Очен тут же передал ему поводья и заспешил в храм, на ходу сообщив Чазали, куда идёт. Каландрилл отвёл коней в конюшню. Котузены же передали животных в руки жаждавших услужить горожан.
Позаботившись о лошадях, они вчетвером отправились в уже освещённый гарнизон. Как и форт, он был построен из тёмного дерева; узкие коридоры и маленькие комнатки были слабо освещены; стоял запах запустения и влажной плесени. На первом этаже располагались зал, прилегающий к кухне, арсенал и баня. Второй этаж занимала одна большая опочивальня, окружённая небольшими комнатками. Местные жители суетились, зажигая огни и проветривая спальни, не сводя с чужеземцев удивлённых взглядов. На котузенов же они смотрели выжидательно и в страхе.
Чазали лично проводил их в комнаты, которые оказались намного скромнее и проще, чем в форте: голые деревянные стены, одноместная кровать и шкаф.
– Гарнизон не рассчитан на почётных гостей, – извинился Чазали, – но мы здесь всего на одну ночь.
Он поклонился и ушёл.
– Ты видел, как они унижаются? – спросил Брахт. – Странная земля.
– А мы в ней чужеземцы, – заметил Каландрилл, подойдя к окну и выглядывая на площадь.
Из храма вышел Очен и заторопился по площади. По его походке и плечам Каландрилл понял, что маг страшно обеспокоен, и в нем шевельнулось недоброе предчувствие. Старик поднял глаза, увидел Каландрилла и поманил его вниз – предчувствие переросло в уверенность, и Каландрилл, повернувшись к товарищам, сказал:
– Что-то не так.
Не дожидаясь ответа, он вышел в коридор и бросился вниз, остальные последовали за ним.
Нижний зал был освещён тускло, по обычаю джессеритов. В камине горел огонь. Очен, стоя подле огня, что-то объяснял Чазали. У обоих были обеспокоенные лица. Киривашен уже успел снять шлем, но ещё оставался в доспехах, и одна рука его нервно сжималась и разжималась на эфесе меча, в то время как другой он подёргивал треугольную бородку.
– Священник мёртв, – заявил Очен так, словно речь шла о страшнейшем богохульстве, не укладывавшемся в его голове. – Его убили тенсаи.
– Здесь? – спросил Каландрилл, имея в виду город.
– Нет, не в Гхан-те, – Очен покачал головой и откинул с лица растрепавшиеся седые волосы. – Он был убит в лесу по дороге в деревню, которую мы проехали последней. Он направлялся туда, дабы дать имя ребёнку. И не вернулся.
Очен замолчал и вздохнул. За него продолжал Чазали:
– Тело его обнаружили в лесу и принесли сюда три дня назад. Говорят, оно было изуродовано, словно истерзано бешеными собаками. – Голос его звучал хрипло, в узких глазах бушевало пламя.

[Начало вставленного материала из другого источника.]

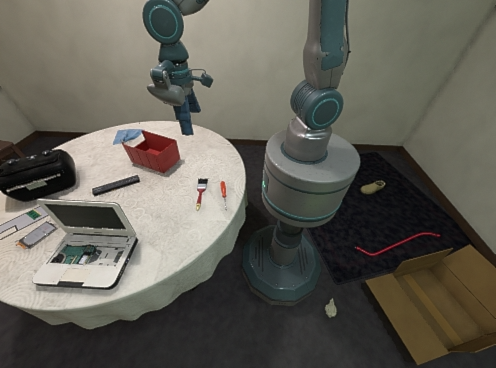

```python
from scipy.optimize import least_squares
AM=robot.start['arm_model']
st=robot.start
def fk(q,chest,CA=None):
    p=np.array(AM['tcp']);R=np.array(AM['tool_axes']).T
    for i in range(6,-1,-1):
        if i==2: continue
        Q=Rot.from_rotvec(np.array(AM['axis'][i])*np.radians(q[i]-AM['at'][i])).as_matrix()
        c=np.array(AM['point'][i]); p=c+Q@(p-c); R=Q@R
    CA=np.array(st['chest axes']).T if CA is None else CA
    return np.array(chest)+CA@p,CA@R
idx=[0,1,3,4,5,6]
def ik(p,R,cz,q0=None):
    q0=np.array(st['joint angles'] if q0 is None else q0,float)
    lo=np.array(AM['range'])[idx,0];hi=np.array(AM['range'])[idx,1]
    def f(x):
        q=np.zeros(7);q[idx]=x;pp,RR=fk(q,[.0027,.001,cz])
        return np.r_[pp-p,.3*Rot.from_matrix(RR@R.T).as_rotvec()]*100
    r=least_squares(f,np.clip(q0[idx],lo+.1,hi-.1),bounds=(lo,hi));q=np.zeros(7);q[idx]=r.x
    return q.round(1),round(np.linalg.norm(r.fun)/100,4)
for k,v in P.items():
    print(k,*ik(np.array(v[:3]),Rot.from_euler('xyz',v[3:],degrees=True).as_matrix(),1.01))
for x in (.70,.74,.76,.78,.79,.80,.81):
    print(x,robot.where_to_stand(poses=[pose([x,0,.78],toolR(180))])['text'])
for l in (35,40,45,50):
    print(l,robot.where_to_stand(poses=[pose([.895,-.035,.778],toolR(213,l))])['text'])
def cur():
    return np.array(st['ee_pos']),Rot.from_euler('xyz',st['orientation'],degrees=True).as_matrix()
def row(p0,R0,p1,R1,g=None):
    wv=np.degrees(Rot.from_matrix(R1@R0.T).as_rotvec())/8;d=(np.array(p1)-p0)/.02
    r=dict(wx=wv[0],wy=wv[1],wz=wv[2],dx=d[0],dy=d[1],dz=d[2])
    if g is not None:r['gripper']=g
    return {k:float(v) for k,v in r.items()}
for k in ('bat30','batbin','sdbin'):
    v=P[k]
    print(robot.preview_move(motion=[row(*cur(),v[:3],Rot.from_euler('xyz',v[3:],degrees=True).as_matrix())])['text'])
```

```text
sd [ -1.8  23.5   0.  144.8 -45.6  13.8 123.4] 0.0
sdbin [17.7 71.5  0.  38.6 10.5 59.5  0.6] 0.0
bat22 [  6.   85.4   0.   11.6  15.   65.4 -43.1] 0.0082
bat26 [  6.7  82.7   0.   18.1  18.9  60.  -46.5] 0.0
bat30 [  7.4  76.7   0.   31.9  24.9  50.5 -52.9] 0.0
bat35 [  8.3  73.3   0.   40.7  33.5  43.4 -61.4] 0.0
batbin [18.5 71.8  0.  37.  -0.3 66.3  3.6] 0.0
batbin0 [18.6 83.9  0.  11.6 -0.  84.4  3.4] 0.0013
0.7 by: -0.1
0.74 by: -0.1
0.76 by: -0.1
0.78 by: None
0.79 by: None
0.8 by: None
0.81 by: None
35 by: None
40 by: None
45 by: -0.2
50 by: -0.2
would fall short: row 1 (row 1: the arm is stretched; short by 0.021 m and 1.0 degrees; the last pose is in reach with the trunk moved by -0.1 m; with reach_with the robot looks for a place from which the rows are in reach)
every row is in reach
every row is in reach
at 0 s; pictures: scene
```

– Значит, тенсаи остались позади, – заявил Брахт. – Следовательно, для нас они опасности не представляют.
Чазали дико повёл глазами на кернийца.
– Ты не понимаешь, – резко сказал он, едва сдерживаясь.
– Как он может понять? – глухо проговорил Очен, жестом успокаивая Чазали. – Священник принадлежал к касте вазирей, хоть и обладал меньшим талантом, чем я. Ни один тенсаи не отважится причинить вред такому человеку, ибо это означает вечное проклятие. Убить священника значит обречь себя на вечные муки; напасть на вазиря значит подвергнуть себя опасности колдовства.
– И все же я остаюсь в неведении, – сказал Брахт.
Каландрилл увидел, как Очен угрюмо посмотрел на Чазали. Каландрилл начал понимать.
– Если они отважились на подобное и преуспели, значит, обладают собственной магией, – заявил колдун, подтверждая худшие опасения Каландрилла. – Знание магии дал им Рхыфамун. А ежели это так, нас очень скоро ожидают неприятности.
Глава восьмая
Каландрилл всматривался в лица двух джессеритов – в них стоял ужас. Столь грубое попрание закона и традиций делало убийство священника особенно тревожным. Было бы грубейшей ошибкой полагать, что противник позволит им спокойно идти вперёд. Это не в правилах Рхыфамуна. Он должен обезопаситься. Но гнев в лазах Чазали и возмущение в глазах Очена доказывали, что этот поступок, которого они явно не ожидали, глубоко оскорбил их сокровенные чувства. Убийство сие словно поколебало их миф.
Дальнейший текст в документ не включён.